Pasta bolognese – or simply just ragù, like it is known in Italy – is a complex sauce which involves a variety of cooking techniques. There is plenty of room for creative interpretation, and it seems that every cook has their very own version. Common sources of differences include which meats to use (beef, pork or veal) and what form of tomato – and how much – is employed (fresh, canned or paste). Cooking liquids can also differ from broth to tomato juices, or from wine to milk. The simmering time of the sauce can also vary from one hour to five. The earliest documented ragù recipe hails from the Bologna region, and the first printed version appeared in 1891. Traditionally the Bolognese sauce is served with broad and flat pasta shapes, like tagliatelle or pappardelle, and sometimes with penne or rigatoni.
2 onions, finely chopped
2 carrots, finely chopped
1 garlic clove, minced
2 celery sticks, finely chopped
500 gr/ 1 lb minced beef and pork
2 Italian sausages, casing removed
salt and pepper to taste
a pinch of chili powder
a pinch of nutmeg, freshly grated
250 ml/ 1 cup red wine
750 ml/ 3 1/3 cups (biological) passata di pomodoro
tagliatelle, pappardelle, or pasta of your choice
freshly ground Parmesan cheese
Saute the finely chopped onions, carrots, and celery together with the minced garlic in a pan for about 10 minutes.
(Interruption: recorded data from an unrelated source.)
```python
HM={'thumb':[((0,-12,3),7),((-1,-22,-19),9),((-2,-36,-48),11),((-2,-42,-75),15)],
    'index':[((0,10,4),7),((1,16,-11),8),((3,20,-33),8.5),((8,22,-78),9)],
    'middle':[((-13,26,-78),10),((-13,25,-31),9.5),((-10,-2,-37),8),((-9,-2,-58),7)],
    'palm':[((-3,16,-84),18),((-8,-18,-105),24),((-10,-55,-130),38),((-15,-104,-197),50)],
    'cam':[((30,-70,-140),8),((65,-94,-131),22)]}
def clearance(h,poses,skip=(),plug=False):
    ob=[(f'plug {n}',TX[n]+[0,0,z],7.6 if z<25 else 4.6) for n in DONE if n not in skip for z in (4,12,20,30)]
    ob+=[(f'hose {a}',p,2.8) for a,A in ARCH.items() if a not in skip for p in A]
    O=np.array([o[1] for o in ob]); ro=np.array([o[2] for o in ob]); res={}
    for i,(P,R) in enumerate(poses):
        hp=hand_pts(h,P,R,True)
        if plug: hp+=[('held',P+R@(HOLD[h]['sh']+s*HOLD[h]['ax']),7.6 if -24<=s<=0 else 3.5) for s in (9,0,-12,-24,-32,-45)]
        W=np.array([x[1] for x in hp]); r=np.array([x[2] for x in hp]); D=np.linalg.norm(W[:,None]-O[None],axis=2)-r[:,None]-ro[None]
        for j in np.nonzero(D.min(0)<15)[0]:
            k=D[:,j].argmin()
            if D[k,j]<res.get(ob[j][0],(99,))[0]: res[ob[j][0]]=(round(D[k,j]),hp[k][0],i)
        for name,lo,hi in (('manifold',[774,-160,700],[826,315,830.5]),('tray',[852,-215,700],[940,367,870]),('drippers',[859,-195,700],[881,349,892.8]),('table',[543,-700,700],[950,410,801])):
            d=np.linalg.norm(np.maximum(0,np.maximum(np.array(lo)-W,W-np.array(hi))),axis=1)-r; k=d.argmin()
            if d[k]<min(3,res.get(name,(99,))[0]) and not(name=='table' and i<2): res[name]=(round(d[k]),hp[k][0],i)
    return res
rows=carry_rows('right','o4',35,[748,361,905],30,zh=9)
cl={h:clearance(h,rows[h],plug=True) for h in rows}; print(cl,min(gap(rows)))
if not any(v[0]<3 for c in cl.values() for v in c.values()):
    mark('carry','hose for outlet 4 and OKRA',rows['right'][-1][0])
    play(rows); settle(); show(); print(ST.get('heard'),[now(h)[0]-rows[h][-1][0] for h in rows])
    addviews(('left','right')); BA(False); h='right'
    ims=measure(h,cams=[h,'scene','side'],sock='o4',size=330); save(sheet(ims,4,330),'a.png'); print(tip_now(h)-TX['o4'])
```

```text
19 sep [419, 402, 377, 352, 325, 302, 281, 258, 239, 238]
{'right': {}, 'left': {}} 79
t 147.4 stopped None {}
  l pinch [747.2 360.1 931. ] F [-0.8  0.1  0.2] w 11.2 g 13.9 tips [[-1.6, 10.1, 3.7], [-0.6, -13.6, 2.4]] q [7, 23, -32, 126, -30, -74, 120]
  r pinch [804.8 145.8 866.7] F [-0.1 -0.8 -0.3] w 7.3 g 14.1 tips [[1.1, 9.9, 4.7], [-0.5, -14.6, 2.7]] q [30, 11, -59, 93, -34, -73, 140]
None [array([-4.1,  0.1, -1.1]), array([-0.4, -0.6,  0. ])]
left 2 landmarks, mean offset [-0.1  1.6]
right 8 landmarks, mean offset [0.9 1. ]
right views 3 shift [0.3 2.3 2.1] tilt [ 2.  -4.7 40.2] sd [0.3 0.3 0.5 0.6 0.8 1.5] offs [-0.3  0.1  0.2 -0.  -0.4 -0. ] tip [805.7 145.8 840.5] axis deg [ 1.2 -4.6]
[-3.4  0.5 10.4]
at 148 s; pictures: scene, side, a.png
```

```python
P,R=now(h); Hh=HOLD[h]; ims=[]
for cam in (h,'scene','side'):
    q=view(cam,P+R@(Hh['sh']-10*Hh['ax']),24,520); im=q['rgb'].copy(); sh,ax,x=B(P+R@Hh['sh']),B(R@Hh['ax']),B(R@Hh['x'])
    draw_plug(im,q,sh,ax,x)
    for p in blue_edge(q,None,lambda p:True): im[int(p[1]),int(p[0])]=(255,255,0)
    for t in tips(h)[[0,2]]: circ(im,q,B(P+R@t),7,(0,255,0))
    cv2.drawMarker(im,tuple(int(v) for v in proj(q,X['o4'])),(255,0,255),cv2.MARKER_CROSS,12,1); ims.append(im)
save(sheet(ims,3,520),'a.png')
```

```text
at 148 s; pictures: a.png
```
Add the minced meat and the sausages and continue frying. Season with salt and pepper, and chili powder and freshly ground nutmeg and pour the red wine. Let the wine evaporate before adding the passata di pomodoro. Reduce the heat and let the sauce simmer on a very low heat for about 3 hours. Don’t forget to stir the sauce every 5 minutes, or when needed. Serve with tagliatelle or pappardelle, or some other pasta of your choice. Sprinkle freshly ground Parmesan cheese on top.